Quiet, character-focused stories steeped in a bittersweet sense of loss.For viewers who appreciated the contemplative, bittersweet vibe of My Favorite Season, this selection highlights similar movies. These are slow-paced, heavy dramas characterized by a melancholic tone, complex family dynamics, and endings that are more reflective than resolutely happy.
These stories prioritize emotional depth over plot twists, unfolding gradually to explore the inner lives of characters grappling with personal history and regret. The journey is often internal, focusing on memory and unspoken tensions, building towards a climax that is emotionally resonant rather than action-packed, typically concluding on a note of quiet acceptance or fragile hope.
This grouping is defined by a specific combination of slow pacing, melancholic tone, and heavy emotional weight. The movies share a similar atmospheric quality—somber, reflective, and poignant—creating a consistent viewing experience for those seeking deeply felt, character-driven narratives.

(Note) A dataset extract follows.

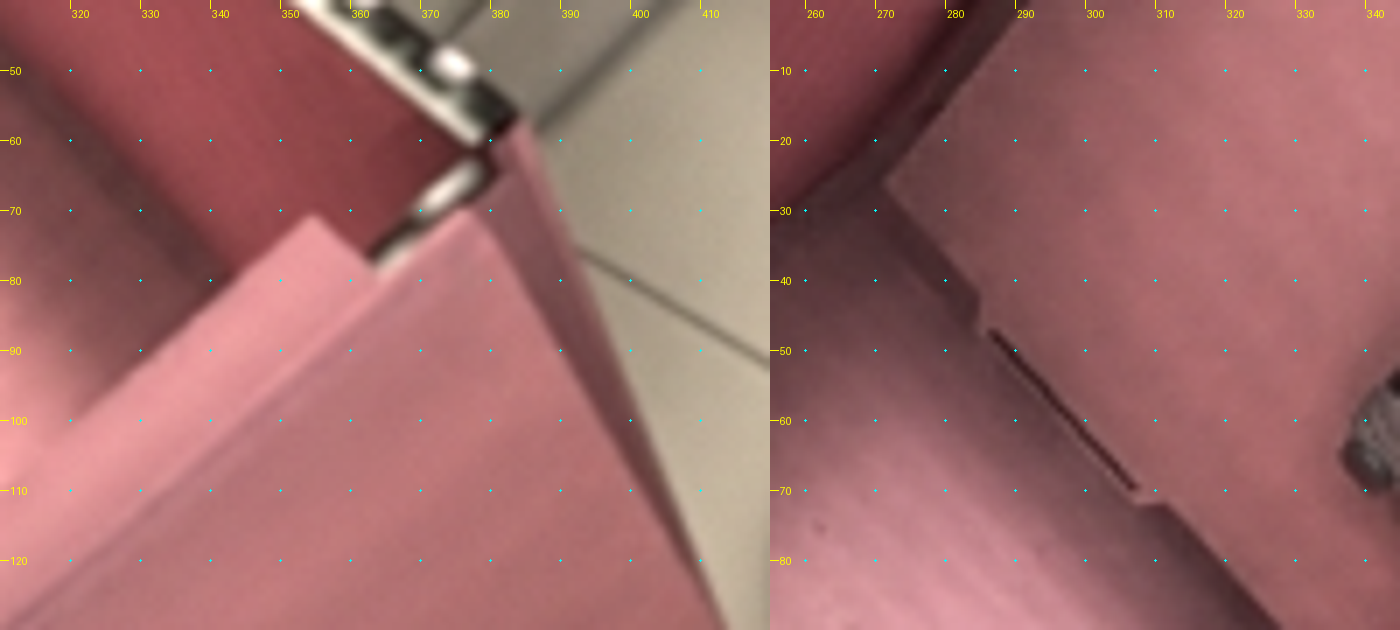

Don't stop at just watching — explore My Favorite Season in full detail. From the complete plot summary and scene-by-scene timeline to character breakdowns, thematic analysis, and a deep dive into the ending — every page helps you truly understand what My Favorite Season is all about. Plus, discover what's next after the movie.
Track the full timeline of My Favorite Season with every major event arranged chronologically. Perfect for decoding non-linear storytelling, flashbacks, or parallel narratives with a clear scene-by-scene breakdown.
Discover the characters, locations, and core themes that shape My Favorite Season. Get insights into symbolic elements, setting significance, and deeper narrative meaning — ideal for thematic analysis and movie breakdowns.